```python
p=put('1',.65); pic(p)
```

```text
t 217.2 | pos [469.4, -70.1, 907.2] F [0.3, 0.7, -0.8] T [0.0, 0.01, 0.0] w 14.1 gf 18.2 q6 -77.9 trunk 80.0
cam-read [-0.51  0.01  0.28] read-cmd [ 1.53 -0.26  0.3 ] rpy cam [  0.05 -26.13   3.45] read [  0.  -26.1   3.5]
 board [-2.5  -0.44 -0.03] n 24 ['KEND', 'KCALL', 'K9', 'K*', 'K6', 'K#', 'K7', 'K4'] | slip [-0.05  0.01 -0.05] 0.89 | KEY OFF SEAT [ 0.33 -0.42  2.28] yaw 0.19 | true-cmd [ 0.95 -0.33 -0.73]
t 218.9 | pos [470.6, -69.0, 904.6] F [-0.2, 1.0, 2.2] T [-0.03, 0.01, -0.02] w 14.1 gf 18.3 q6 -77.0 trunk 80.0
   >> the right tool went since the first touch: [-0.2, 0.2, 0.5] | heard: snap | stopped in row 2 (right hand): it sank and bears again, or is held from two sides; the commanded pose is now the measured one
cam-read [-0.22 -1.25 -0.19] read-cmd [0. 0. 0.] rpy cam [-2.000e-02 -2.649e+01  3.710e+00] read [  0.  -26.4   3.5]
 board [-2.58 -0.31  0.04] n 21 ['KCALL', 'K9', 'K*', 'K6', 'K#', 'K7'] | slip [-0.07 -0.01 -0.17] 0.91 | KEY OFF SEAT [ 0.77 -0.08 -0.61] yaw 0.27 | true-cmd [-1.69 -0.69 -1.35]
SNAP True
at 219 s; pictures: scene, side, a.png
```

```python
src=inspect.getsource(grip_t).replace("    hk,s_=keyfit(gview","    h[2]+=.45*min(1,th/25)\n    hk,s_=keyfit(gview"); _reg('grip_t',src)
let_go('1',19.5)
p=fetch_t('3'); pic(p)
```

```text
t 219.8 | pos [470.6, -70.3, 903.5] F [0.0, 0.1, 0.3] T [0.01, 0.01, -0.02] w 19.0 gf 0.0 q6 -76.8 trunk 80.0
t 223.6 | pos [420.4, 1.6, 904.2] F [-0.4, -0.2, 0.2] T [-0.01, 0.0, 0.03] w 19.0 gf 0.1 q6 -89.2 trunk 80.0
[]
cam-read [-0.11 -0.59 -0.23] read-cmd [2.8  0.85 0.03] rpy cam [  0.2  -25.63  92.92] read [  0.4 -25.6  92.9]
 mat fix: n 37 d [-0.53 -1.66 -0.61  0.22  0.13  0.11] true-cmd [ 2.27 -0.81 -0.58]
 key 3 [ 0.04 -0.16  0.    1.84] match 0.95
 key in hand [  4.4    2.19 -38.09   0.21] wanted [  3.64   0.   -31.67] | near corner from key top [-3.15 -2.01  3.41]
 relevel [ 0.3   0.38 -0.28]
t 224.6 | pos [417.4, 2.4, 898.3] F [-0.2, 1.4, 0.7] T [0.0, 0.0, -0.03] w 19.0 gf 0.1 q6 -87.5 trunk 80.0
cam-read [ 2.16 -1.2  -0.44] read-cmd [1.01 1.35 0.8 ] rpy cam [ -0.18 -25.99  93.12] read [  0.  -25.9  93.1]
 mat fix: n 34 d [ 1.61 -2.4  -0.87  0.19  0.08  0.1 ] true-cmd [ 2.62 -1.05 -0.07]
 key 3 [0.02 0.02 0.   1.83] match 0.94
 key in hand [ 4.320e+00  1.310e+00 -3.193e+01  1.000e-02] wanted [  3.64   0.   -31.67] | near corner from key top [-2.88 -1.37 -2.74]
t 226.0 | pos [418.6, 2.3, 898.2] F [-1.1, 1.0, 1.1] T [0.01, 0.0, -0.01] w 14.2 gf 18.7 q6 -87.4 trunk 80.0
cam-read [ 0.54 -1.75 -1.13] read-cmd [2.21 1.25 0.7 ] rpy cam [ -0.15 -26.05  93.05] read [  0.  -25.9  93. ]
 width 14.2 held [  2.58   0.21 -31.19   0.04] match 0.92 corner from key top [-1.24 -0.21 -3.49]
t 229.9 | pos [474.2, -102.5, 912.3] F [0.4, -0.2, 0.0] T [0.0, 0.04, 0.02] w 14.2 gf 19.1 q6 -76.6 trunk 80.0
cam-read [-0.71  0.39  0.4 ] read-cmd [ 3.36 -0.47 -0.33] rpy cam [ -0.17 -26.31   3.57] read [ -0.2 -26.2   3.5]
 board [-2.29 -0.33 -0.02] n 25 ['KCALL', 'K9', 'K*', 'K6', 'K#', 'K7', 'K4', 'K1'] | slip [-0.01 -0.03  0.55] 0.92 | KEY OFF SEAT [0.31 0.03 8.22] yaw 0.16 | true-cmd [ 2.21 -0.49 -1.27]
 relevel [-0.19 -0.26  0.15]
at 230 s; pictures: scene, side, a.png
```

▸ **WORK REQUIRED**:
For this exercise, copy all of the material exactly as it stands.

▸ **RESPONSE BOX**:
```python
p=put('1',.65); pic(p)
```

```text
t 217.2 | pos [469.4, -70.1, 907.2] F [0.3, 0.7, -0.8] T [0.0, 0.01, 0.0] w 14.1 gf 18.2 q6 -77.9 trunk 80.0
cam-read [-0.51  0.01  0.28] read-cmd [ 1.53 -0.26  0.3 ] rpy cam [  0.05 -26.13   3.45] read [  0.  -26.1   3.5]
 board [-2.5  -0.44 -0.03] n 24 ['KEND', 'KCALL', 'K9', 'K*', 'K6', 'K#', 'K7', 'K4'] | slip [-0.05  0.01 -0.05] 0.89 | KEY OFF SEAT [ 0.33 -0.42  2.28] yaw 0.19 | true-cmd [ 0.95 -0.33 -0.73]
t 218.9 | pos [470.6, -69.0, 904.6] F [-0.2, 1.0, 2.2] T [-0.03, 0.01, -0.02] w 14.1 gf 18.3 q6 -77.0 trunk 80.0
   >> the right tool went since the first touch: [-0.2, 0.2, 0.5] | heard: snap | stopped in row 2 (right hand): it sank and bears again, or is held from two sides; the commanded pose is now the measured one
cam-read [-0.22 -1.25 -0.19] read-cmd [0. 0. 0.] rpy cam [-2.000e-02 -2.649e+01  3.710e+00] read [  0.  -26.4   3.5]
 board [-2.58 -0.31  0.04] n 21 ['KCALL', 'K9', 'K*', 'K6', 'K#', 'K7'] | slip [-0.07 -0.01 -0.17] 0.91 | KEY OFF SEAT [ 0.77 -0.08 -0.61] yaw 0.27 | true-cmd [-1.69 -0.69 -1.35]
SNAP True
at 219 s; pictures: scene, side, a.png
```

```python
src=inspect.getsource(grip_t).replace("    hk,s_=keyfit(gview","    h[2]+=.45*min(1,th/25)\n    hk,s_=keyfit(gview"); _reg('grip_t',src)
let_go('1',19.5)
p=fetch_t('3'); pic(p)
```

```text
t 219.8 | pos [470.6, -70.3, 903.5] F [0.0, 0.1, 0.3] T [0.01, 0.01, -0.02] w 19.0 gf 0.0 q6 -76.8 trunk 80.0
t 223.6 | pos [420.4, 1.6, 904.2] F [-0.4, -0.2, 0.2] T [-0.01, 0.0, 0.03] w 19.0 gf 0.1 q6 -89.2 trunk 80.0
[]
cam-read [-0.11 -0.59 -0.23] read-cmd [2.8  0.85 0.03] rpy cam [  0.2  -25.63  92.92] read [  0.4 -25.6  92.9]
 mat fix: n 37 d [-0.53 -1.66 -0.61  0.22  0.13  0.11] true-cmd [ 2.27 -0.81 -0.58]
 key 3 [ 0.04 -0.16  0.    1.84] match 0.95
 key in hand [  4.4    2.19 -38.09   0.21] wanted [  3.64   0.   -31.67] | near corner from key top [-3.15 -2.01  3.41]
 relevel [ 0.3   0.38 -0.28]
t 224.6 | pos [417.4, 2.4, 898.3] F [-0.2, 1.4, 0.7] T [0.0, 0.0, -0.03] w 19.0 gf 0.1 q6 -87.5 trunk 80.0
cam-read [ 2.16 -1.2  -0.44] read-cmd [1.01 1.35 0.8 ] rpy cam [ -0.18 -25.99  93.12] read [  0.  -25.9  93.1]
 mat fix: n 34 d [ 1.61 -2.4  -0.87  0.19  0.08  0.1 ] true-cmd [ 2.62 -1.05 -0.07]
 key 3 [0.02 0.02 0.   1.83] match 0.94
 key in hand [ 4.320e+00  1.310e+00 -3.193e+01  1.000e-02] wanted [  3.64   0.   -31.67] | near corner from key top [-2.88 -1.37 -2.74]
t 226.0 | pos [418.6, 2.3, 898.2] F [-1.1, 1.0, 1.1] T [0.01, 0.0, -0.01] w 14.2 gf 18.7 q6 -87.4 trunk 80.0
cam-read [ 0.54 -1.75 -1.13] read-cmd [2.21 1.25 0.7 ] rpy cam [ -0.15 -26.05  93.05] read [  0.  -25.9  93. ]
 width 14.2 held [  2.58   0.21 -31.19   0.04] match 0.92 corner from key top [-1.24 -0.21 -3.49]
t 229.9 | pos [474.2, -102.5, 912.3] F [0.4, -0.2, 0.0] T [0.0, 0.04, 0.02] w 14.2 gf 19.1 q6 -76.6 trunk 80.0
cam-read [-0.71  0.39  0.4 ] read-cmd [ 3.36 -0.47 -0.33] rpy cam [ -0.17 -26.31   3.57] read [ -0.2 -26.2   3.5]
 board [-2.29 -0.33 -0.02] n 25 ['KCALL', 'K9', 'K*', 'K6', 'K#', 'K7', 'K4', 'K1'] | slip [-0.01 -0.03  0.55] 0.92 | KEY OFF SEAT [0.31 0.03 8.22] yaw 0.16 | true-cmd [ 2.21 -0.49 -1.27]
 relevel [-0.19 -0.26  0.15]
at 230 s; pictures: scene, side, a.png
```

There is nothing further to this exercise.